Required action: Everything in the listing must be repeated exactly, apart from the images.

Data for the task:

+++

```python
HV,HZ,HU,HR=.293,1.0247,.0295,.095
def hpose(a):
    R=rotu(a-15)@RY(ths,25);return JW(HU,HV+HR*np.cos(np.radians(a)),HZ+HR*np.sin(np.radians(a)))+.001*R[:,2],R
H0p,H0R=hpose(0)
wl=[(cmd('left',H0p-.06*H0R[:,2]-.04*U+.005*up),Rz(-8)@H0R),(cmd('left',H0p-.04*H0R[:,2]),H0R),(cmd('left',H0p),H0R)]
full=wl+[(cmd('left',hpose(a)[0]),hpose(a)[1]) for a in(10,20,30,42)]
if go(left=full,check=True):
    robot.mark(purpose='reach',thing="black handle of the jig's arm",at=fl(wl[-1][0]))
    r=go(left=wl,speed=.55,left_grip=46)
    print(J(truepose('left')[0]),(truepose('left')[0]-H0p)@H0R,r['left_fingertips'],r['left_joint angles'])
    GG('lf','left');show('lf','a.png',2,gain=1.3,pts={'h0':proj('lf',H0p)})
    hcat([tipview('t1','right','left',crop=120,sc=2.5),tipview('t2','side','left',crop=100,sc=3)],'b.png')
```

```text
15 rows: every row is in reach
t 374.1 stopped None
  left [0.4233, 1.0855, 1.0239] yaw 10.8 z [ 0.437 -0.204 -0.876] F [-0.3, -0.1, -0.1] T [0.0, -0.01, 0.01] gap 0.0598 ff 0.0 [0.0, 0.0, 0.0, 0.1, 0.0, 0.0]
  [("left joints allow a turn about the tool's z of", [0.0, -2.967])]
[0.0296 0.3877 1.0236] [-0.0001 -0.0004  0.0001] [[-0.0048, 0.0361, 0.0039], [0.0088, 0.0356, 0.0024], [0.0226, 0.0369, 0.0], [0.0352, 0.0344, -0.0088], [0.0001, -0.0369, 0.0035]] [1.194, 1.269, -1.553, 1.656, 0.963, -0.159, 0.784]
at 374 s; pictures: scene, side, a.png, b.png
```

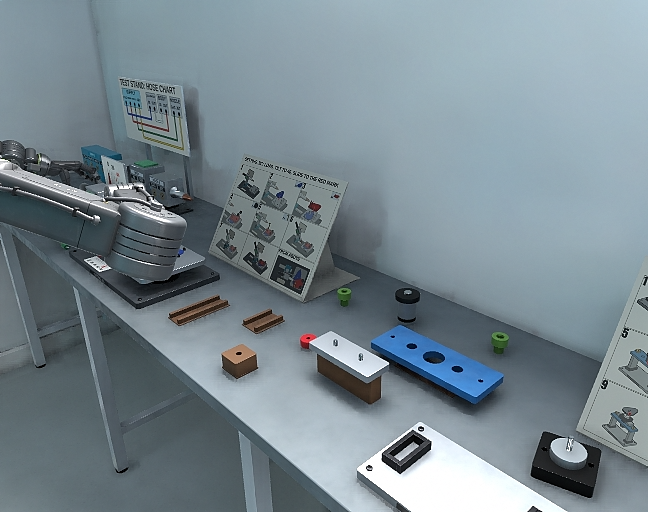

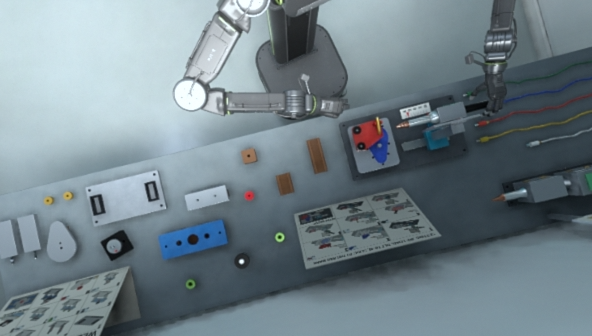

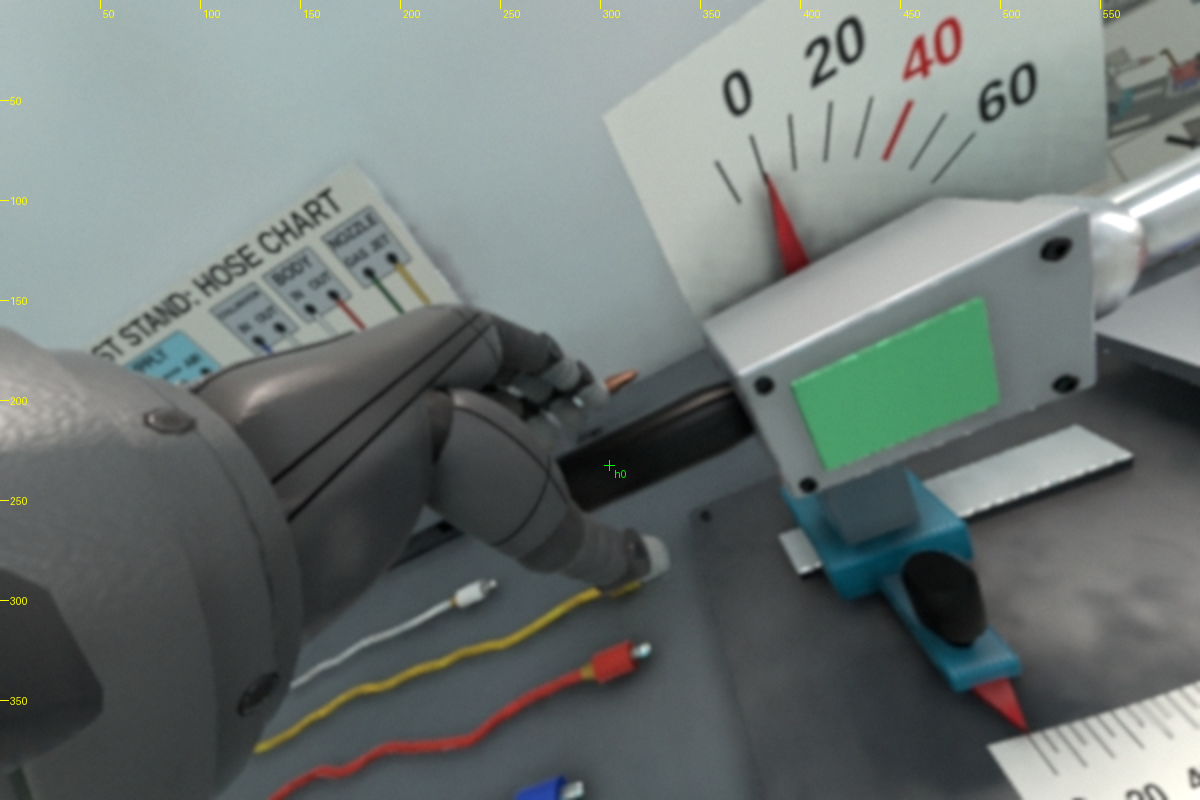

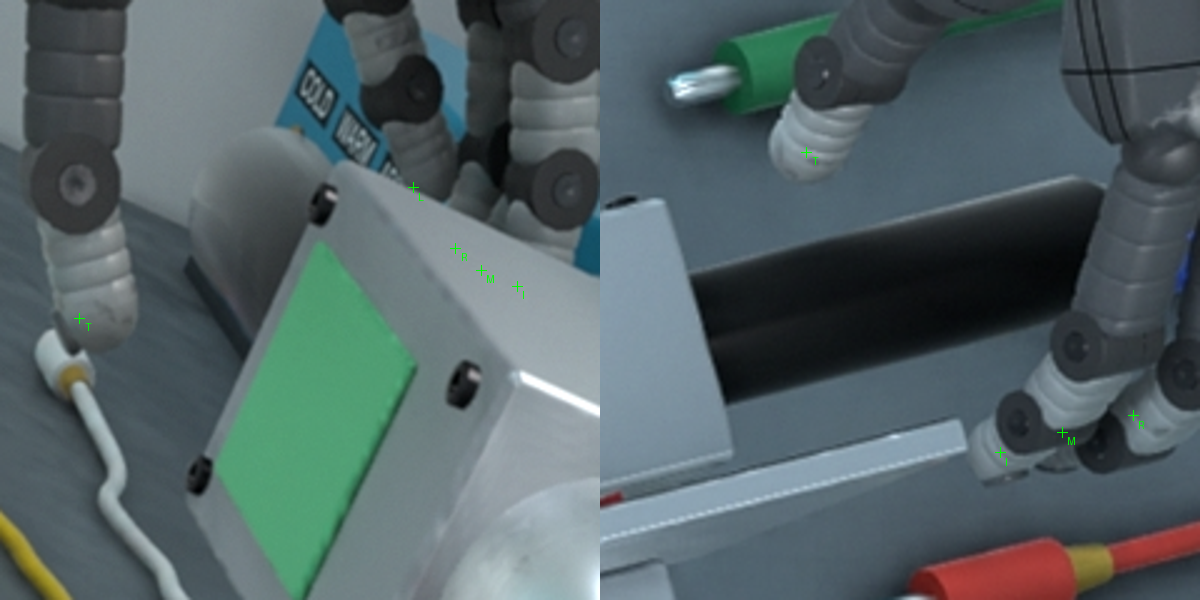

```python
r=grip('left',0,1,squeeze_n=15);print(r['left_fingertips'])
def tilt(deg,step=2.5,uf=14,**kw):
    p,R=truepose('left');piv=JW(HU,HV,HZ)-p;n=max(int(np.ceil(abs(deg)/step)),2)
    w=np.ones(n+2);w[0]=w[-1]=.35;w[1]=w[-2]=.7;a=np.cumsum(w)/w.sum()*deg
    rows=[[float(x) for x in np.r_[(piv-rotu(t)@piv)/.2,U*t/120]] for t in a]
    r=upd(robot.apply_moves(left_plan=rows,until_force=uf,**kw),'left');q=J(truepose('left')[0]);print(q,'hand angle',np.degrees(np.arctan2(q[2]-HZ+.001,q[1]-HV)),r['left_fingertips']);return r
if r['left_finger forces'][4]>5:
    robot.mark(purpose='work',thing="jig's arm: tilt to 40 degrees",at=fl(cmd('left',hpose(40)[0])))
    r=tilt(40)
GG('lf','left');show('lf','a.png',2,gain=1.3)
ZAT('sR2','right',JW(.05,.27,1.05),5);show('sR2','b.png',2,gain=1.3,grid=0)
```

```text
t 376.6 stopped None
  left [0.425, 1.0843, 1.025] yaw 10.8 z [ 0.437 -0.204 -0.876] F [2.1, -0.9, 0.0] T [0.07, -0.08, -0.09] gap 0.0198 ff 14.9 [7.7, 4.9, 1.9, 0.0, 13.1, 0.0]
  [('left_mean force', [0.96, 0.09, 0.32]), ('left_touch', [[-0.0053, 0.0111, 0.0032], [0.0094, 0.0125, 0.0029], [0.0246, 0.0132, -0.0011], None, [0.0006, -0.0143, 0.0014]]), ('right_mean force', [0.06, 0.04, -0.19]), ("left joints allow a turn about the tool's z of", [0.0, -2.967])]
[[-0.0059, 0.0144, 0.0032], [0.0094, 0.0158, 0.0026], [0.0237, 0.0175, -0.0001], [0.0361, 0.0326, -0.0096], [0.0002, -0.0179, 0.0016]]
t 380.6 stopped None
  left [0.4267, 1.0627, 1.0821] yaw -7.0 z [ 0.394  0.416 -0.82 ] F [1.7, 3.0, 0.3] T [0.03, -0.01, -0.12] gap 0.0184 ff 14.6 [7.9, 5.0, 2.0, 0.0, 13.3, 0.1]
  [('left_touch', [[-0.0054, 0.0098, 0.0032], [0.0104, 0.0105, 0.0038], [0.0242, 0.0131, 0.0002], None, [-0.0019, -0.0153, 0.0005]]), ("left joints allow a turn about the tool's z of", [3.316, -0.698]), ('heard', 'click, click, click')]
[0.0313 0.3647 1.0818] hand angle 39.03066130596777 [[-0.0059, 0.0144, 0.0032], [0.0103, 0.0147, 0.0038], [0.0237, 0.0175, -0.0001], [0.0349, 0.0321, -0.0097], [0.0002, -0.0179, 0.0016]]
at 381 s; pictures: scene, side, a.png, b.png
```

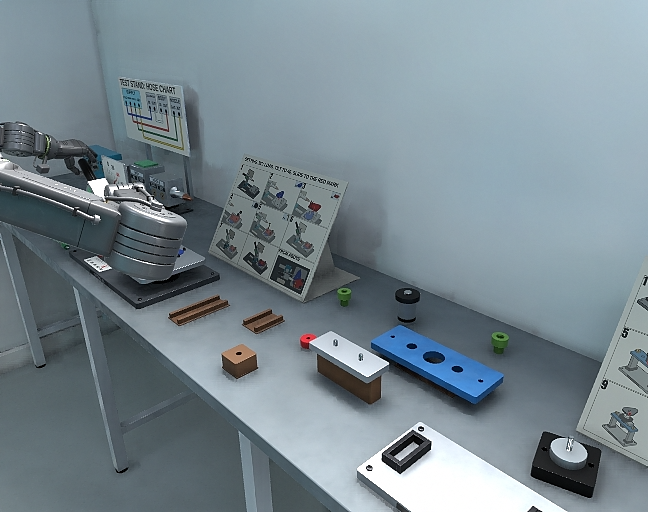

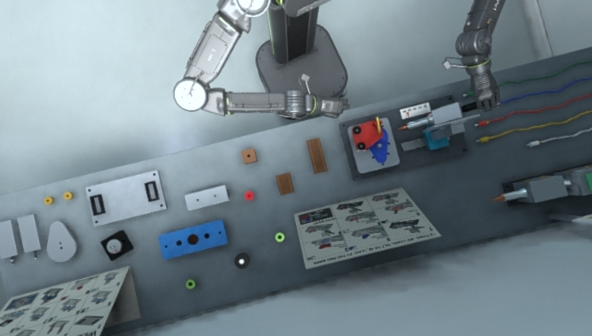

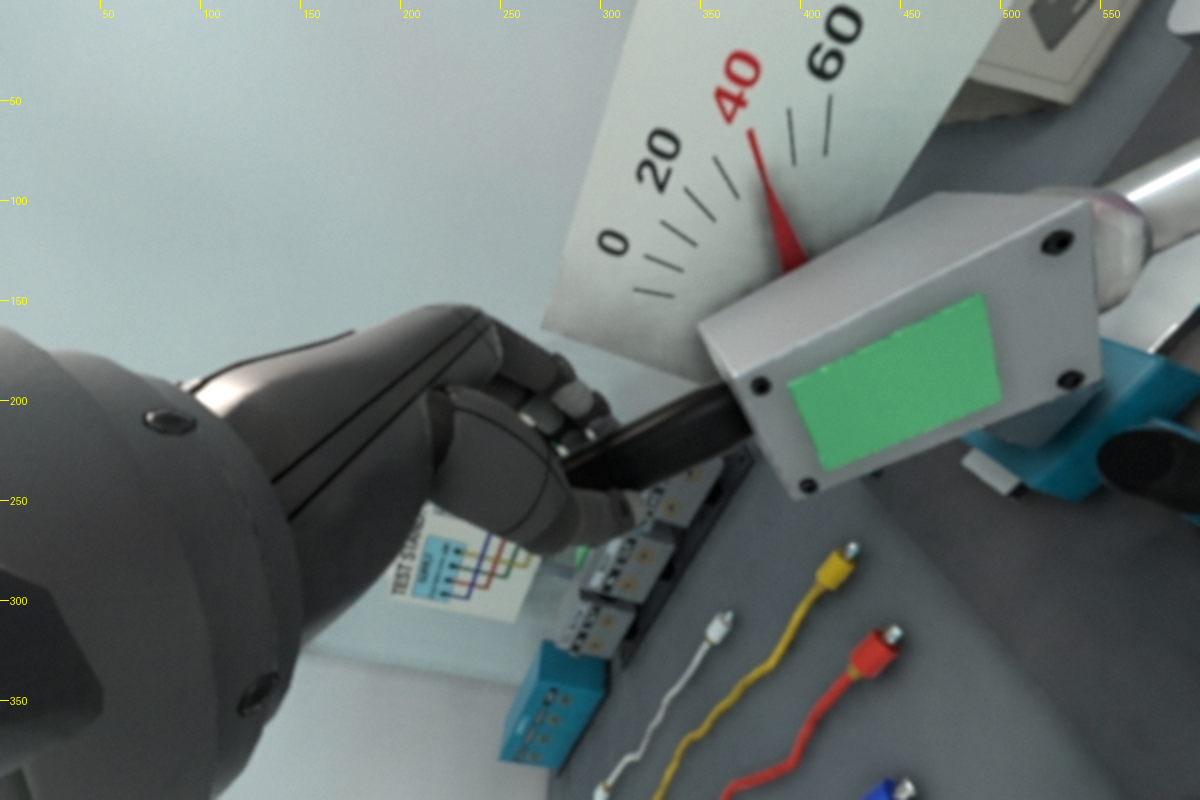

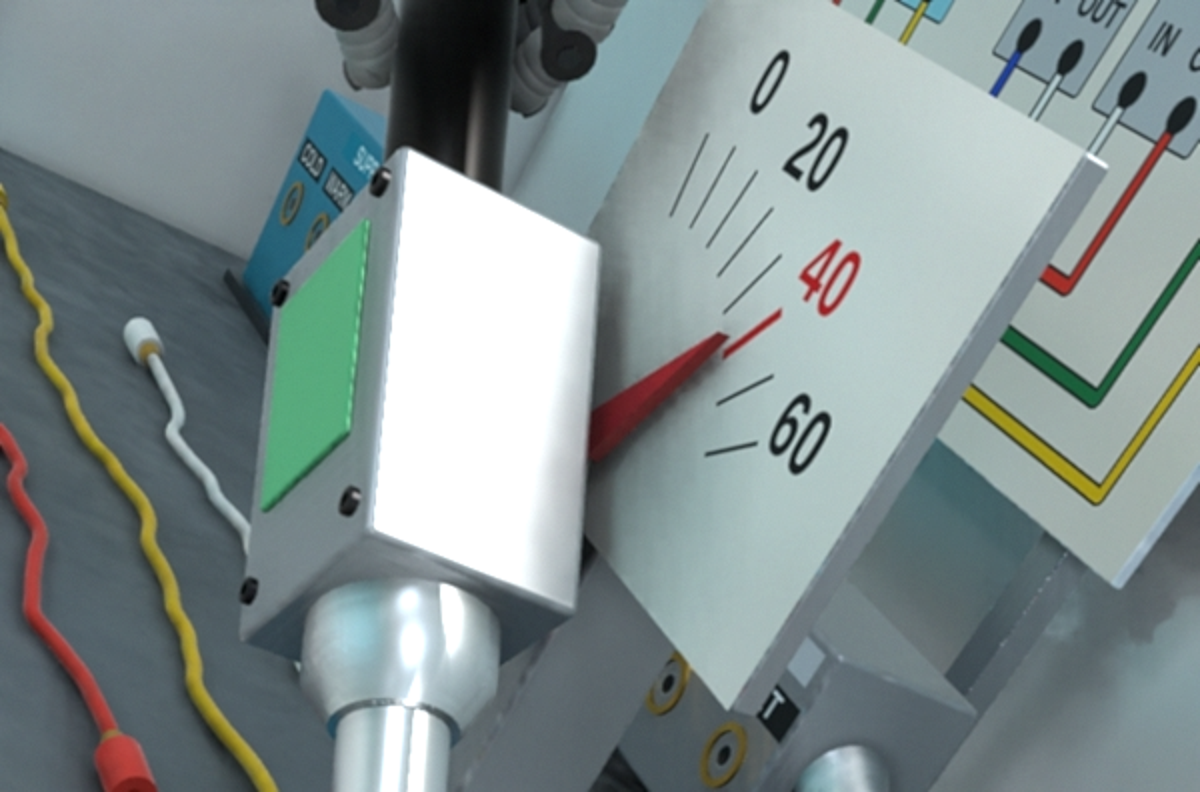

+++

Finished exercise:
```python
HV,HZ,HU,HR=.293,1.0247,.0295,.095
def hpose(a):
    R=rotu(a-15)@RY(ths,25);return JW(HU,HV+HR*np.cos(np.radians(a)),HZ+HR*np.sin(np.radians(a)))+.001*R[:,2],R
H0p,H0R=hpose(0)
wl=[(cmd('left',H0p-.06*H0R[:,2]-.04*U+.005*up),Rz(-8)@H0R),(cmd('left',H0p-.04*H0R[:,2]),H0R),(cmd('left',H0p),H0R)]
full=wl+[(cmd('left',hpose(a)[0]),hpose(a)[1]) for a in(10,20,30,42)]
if go(left=full,check=True):
    robot.mark(purpose='reach',thing="black handle of the jig's arm",at=fl(wl[-1][0]))
    r=go(left=wl,speed=.55,left_grip=46)
    print(J(truepose('left')[0]),(truepose('left')[0]-H0p)@H0R,r['left_fingertips'],r['left_joint angles'])
    GG('lf','left');show('lf','a.png',2,gain=1.3,pts={'h0':proj('lf',H0p)})
    hcat([tipview('t1','right','left',crop=120,sc=2.5),tipview('t2','side','left',crop=100,sc=3)],'b.png')
```

```text
15 rows: every row is in reach
t 374.1 stopped None
  left [0.4233, 1.0855, 1.0239] yaw 10.8 z [ 0.437 -0.204 -0.876] F [-0.3, -0.1, -0.1] T [0.0, -0.01, 0.01] gap 0.0598 ff 0.0 [0.0, 0.0, 0.0, 0.1, 0.0, 0.0]
  [("left joints allow a turn about the tool's z of", [0.0, -2.967])]
[0.0296 0.3877 1.0236] [-0.0001 -0.0004  0.0001] [[-0.0048, 0.0361, 0.0039], [0.0088, 0.0356, 0.0024], [0.0226, 0.0369, 0.0], [0.0352, 0.0344, -0.0088], [0.0001, -0.0369, 0.0035]] [1.194, 1.269, -1.553, 1.656, 0.963, -0.159, 0.784]
at 374 s; pictures: scene, side, a.png, b.png
```





```python
r=grip('left',0,1,squeeze_n=15);print(r['left_fingertips'])
def tilt(deg,step=2.5,uf=14,**kw):
    p,R=truepose('left');piv=JW(HU,HV,HZ)-p;n=max(int(np.ceil(abs(deg)/step)),2)
    w=np.ones(n+2);w[0]=w[-1]=.35;w[1]=w[-2]=.7;a=np.cumsum(w)/w.sum()*deg
    rows=[[float(x) for x in np.r_[(piv-rotu(t)@piv)/.2,U*t/120]] for t in a]
    r=upd(robot.apply_moves(left_plan=rows,until_force=uf,**kw),'left');q=J(truepose('left')[0]);print(q,'hand angle',np.degrees(np.arctan2(q[2]-HZ+.001,q[1]-HV)),r['left_fingertips']);return r
if r['left_finger forces'][4]>5:
    robot.mark(purpose='work',thing="jig's arm: tilt to 40 degrees",at=fl(cmd('left',hpose(40)[0])))
    r=tilt(40)
GG('lf','left');show('lf','a.png',2,gain=1.3)
ZAT('sR2','right',JW(.05,.27,1.05),5);show('sR2','b.png',2,gain=1.3,grid=0)
```

```text
t 376.6 stopped None
  left [0.425, 1.0843, 1.025] yaw 10.8 z [ 0.437 -0.204 -0.876] F [2.1, -0.9, 0.0] T [0.07, -0.08, -0.09] gap 0.0198 ff 14.9 [7.7, 4.9, 1.9, 0.0, 13.1, 0.0]
  [('left_mean force', [0.96, 0.09, 0.32]), ('left_touch', [[-0.0053, 0.0111, 0.0032], [0.0094, 0.0125, 0.0029], [0.0246, 0.0132, -0.0011], None, [0.0006, -0.0143, 0.0014]]), ('right_mean force', [0.06, 0.04, -0.19]), ("left joints allow a turn about the tool's z of", [0.0, -2.967])]
[[-0.0059, 0.0144, 0.0032], [0.0094, 0.0158, 0.0026], [0.0237, 0.0175, -0.0001], [0.0361, 0.0326, -0.0096], [0.0002, -0.0179, 0.0016]]
t 380.6 stopped None
  left [0.4267, 1.0627, 1.0821] yaw -7.0 z [ 0.394  0.416 -0.82 ] F [1.7, 3.0, 0.3] T [0.03, -0.01, -0.12] gap 0.0184 ff 14.6 [7.9, 5.0, 2.0, 0.0, 13.3, 0.1]
  [('left_touch', [[-0.0054, 0.0098, 0.0032], [0.0104, 0.0105, 0.0038], [0.0242, 0.0131, 0.0002], None, [-0.0019, -0.0153, 0.0005]]), ("left joints allow a turn about the tool's z of", [3.316, -0.698]), ('heard', 'click, click, click')]
[0.0313 0.3647 1.0818] hand angle 39.03066130596777 [[-0.0059, 0.0144, 0.0032], [0.0103, 0.0147, 0.0038], [0.0237, 0.0175, -0.0001], [0.0349, 0.0321, -0.0097], [0.0002, -0.0179, 0.0016]]
at 381 s; pictures: scene, side, a.png, b.png
```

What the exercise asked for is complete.